Clear Fork/West Fork Project: Tarrant Regional Water District with Fort Worth Stream & Valleys, Inc. developed a comprehensive master plan to preserve and enhance over 70 miles of river corridor.
Big Fossil Creek Watershed Project: The nine local governments in this fast growing, 73 square-mile watershed together evaluated flood damage reduction, ecosystem restoration, water quality, and recreational opportunities.
Lake Worth Project: Fort Worth sought solutions to water quality and sedimentation problems in Lake Worth.
Trinity Trails System: In 1996 the Trinity Trails Advisory Committee adopted a proposed alignment for the 250-mile “spine” of the regional Trinity Trails System. The project is works to create a continuous recreation corridor with a multi-use trail along the Trinity River Corridor in North Central Texas and northward to the Red River.
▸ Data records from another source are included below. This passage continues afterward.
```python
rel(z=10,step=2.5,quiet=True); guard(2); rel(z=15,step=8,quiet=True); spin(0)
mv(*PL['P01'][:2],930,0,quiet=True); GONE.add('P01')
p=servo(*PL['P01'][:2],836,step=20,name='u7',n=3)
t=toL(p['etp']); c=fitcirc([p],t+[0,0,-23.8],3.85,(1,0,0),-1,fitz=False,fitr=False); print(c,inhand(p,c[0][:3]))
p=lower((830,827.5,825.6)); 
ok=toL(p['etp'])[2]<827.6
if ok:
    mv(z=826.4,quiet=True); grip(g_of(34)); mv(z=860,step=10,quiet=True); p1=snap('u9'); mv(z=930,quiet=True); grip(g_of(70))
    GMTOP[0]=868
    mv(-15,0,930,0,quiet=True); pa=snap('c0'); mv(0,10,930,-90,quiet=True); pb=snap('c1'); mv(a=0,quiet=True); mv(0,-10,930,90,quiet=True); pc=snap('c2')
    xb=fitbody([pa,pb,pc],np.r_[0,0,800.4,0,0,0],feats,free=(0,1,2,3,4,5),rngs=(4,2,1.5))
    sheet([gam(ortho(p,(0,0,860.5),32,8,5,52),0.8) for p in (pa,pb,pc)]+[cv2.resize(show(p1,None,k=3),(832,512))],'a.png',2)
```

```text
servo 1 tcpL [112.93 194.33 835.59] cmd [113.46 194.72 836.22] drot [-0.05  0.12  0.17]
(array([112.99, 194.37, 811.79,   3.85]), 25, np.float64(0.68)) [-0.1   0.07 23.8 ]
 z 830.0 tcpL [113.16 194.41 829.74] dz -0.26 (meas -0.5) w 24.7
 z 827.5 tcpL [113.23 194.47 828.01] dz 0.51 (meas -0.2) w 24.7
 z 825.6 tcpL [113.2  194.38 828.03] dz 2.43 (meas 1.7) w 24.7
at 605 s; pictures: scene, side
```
Corridor Development Certificate Process: The studies called for stricter regulation of development within the corridor to stabilize the flood risks. After several years of detailed discussions, an innovative Corridor Development Certificate (CDC) process emerged in the early 1990's. Local governments still issue the development permit under the National Flood Insurance Program, but common requirements have been added (and adopted by each city in its floodplain ordinance). The CDC process includes USACE review of every CDC request for its flood impact and gives other participating local governments along the corridor 30 days to review and comment upon the development request. While the individual city still makes the final call, it is well understood that a bad decision will land it in court with other cities.
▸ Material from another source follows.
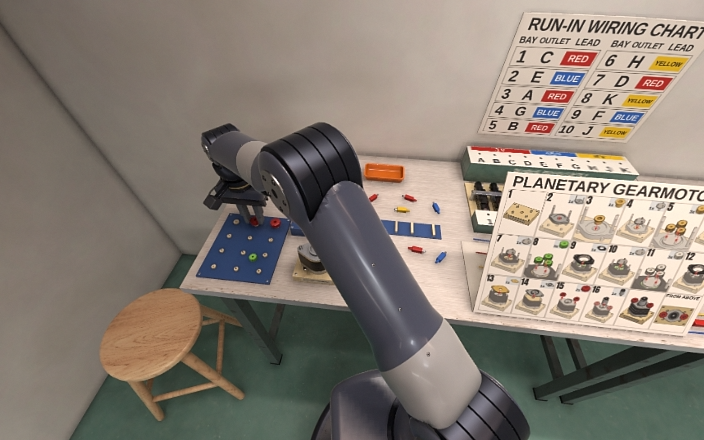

One key to the success of the Trinity River COMMON VISION program has been meaningful intergovernmental partnerships—among local governments themselves and with federal and state agencies. Whatever is done to reclaim or preserve a river corridor in an urban region requires local government action—zoning, permits, capital expenditures, and maintenance. While the USACE and other federal and state agencies have important roles, local governments are responsible for the overall health, safety, and welfare of their own citizens. But local governments cannot and should not act alone; thus the importance of partnerships. Following are examples of state and federal partnerships that have contributed to the success of the COMMON VISION:
Texas Water Development Board has been a very important cost-share partner. The TWDB provided almost half of the local cost-share, in the amount of $1.875 million, for the first phase of the Upper Trinity River Feasibility Study through 1996. In July 2000, the TWDB approved $375,000 for half of the non-federal cost-share participation in the Big Fossil Creek Watershed Study, which is an implementation project in the second phase of the feasibility study.
Texas Parks & Wildlife Department has provided funding directly to various local governments for park and trail activities along the Trinity River.
Texas Commission on Environmental Quality is the regulatory agency for local storm water discharge and other water-quality related permits and has provided opportunities for local stakeholder involvement in its many activities.
The Federal Emergency Management Agency has conducted weeklong certification training for local governments in cooperation with NCTCOG. These are unique sessions away from their headquarters; as a result, Texas is leads the nation in Certified Floodplain Managers.